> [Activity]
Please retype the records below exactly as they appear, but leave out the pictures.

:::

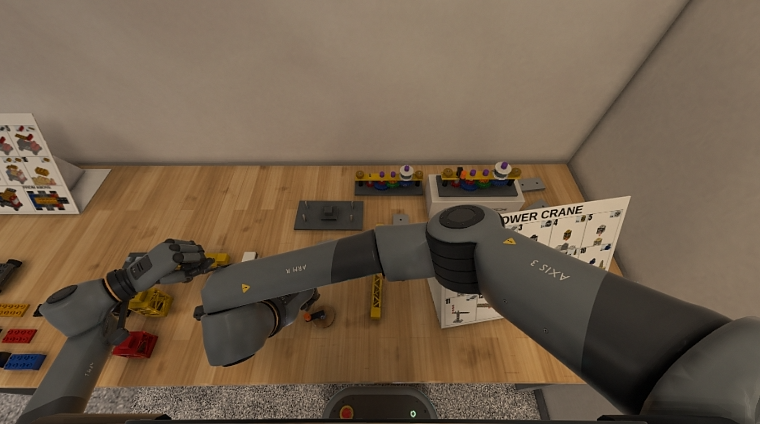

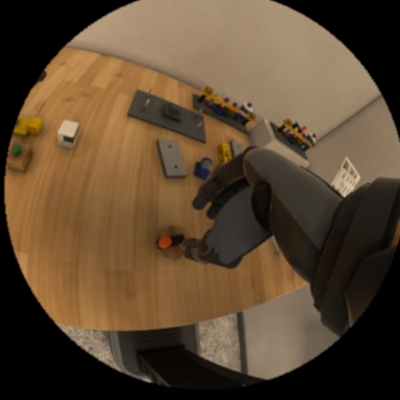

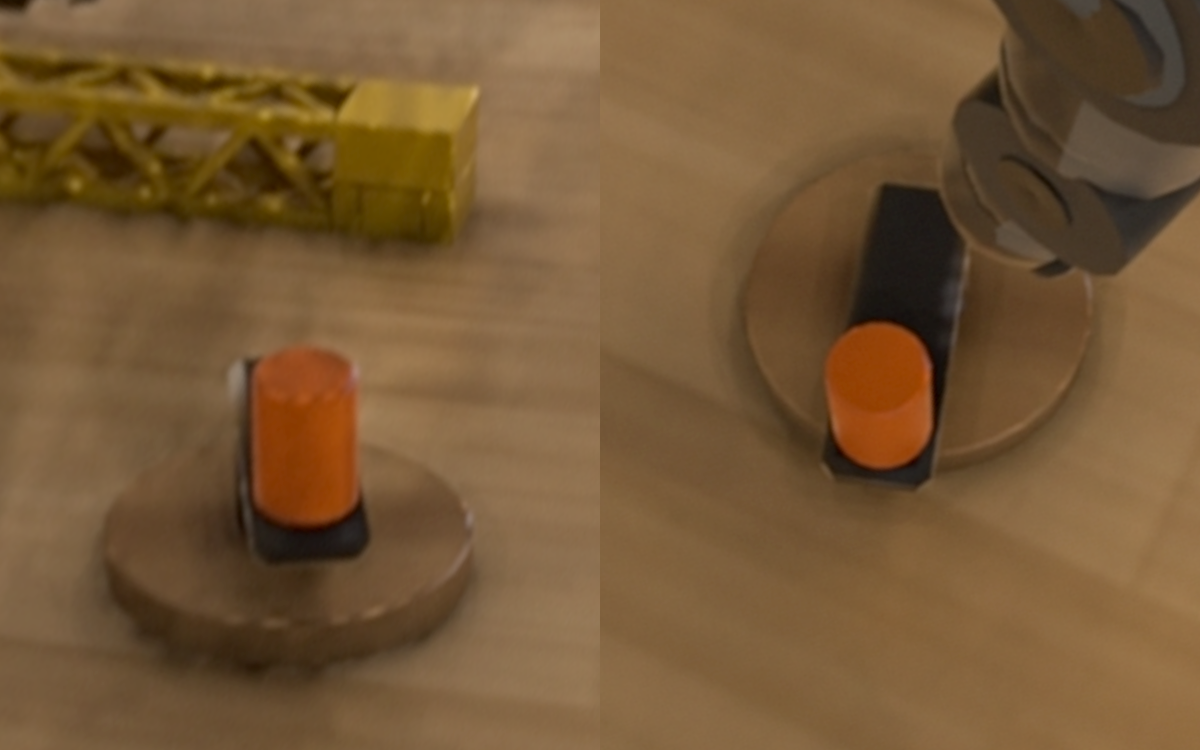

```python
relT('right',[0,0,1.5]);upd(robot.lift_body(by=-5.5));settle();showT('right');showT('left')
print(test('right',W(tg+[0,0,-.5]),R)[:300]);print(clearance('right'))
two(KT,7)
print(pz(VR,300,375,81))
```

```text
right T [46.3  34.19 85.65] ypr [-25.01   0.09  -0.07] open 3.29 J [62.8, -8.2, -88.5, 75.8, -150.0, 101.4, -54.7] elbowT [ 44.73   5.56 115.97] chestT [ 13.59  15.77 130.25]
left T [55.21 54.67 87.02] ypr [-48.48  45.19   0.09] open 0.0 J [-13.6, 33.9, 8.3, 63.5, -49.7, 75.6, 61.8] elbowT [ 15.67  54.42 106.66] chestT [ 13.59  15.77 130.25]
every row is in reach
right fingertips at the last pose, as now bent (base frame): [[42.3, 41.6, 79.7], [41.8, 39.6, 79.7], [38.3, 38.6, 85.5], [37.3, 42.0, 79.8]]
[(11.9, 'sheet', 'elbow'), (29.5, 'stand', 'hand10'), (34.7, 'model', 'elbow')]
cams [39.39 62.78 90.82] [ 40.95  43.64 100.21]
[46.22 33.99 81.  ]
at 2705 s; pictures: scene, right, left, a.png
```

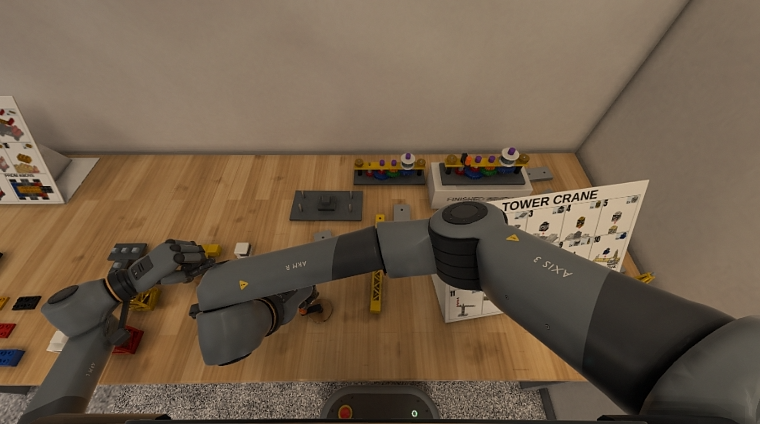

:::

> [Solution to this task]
```python
relT('right',[0,0,1.5]);upd(robot.lift_body(by=-5.5));settle();showT('right');showT('left')
print(test('right',W(tg+[0,0,-.5]),R)[:300]);print(clearance('right'))
two(KT,7)
print(pz(VR,300,375,81))
```

```text
right T [46.3  34.19 85.65] ypr [-25.01   0.09  -0.07] open 3.29 J [62.8, -8.2, -88.5, 75.8, -150.0, 101.4, -54.7] elbowT [ 44.73   5.56 115.97] chestT [ 13.59  15.77 130.25]
left T [55.21 54.67 87.02] ypr [-48.48  45.19   0.09] open 0.0 J [-13.6, 33.9, 8.3, 63.5, -49.7, 75.6, 61.8] elbowT [ 15.67  54.42 106.66] chestT [ 13.59  15.77 130.25]
every row is in reach
right fingertips at the last pose, as now bent (base frame): [[42.3, 41.6, 79.7], [41.8, 39.6, 79.7], [38.3, 38.6, 85.5], [37.3, 42.0, 79.8]]
[(11.9, 'sheet', 'elbow'), (29.5, 'stand', 'hand10'), (34.7, 'model', 'elbow')]
cams [39.39 62.78 90.82] [ 40.95  43.64 100.21]
[46.22 33.99 81.  ]
at 2705 s; pictures: scene, right, left, a.png
```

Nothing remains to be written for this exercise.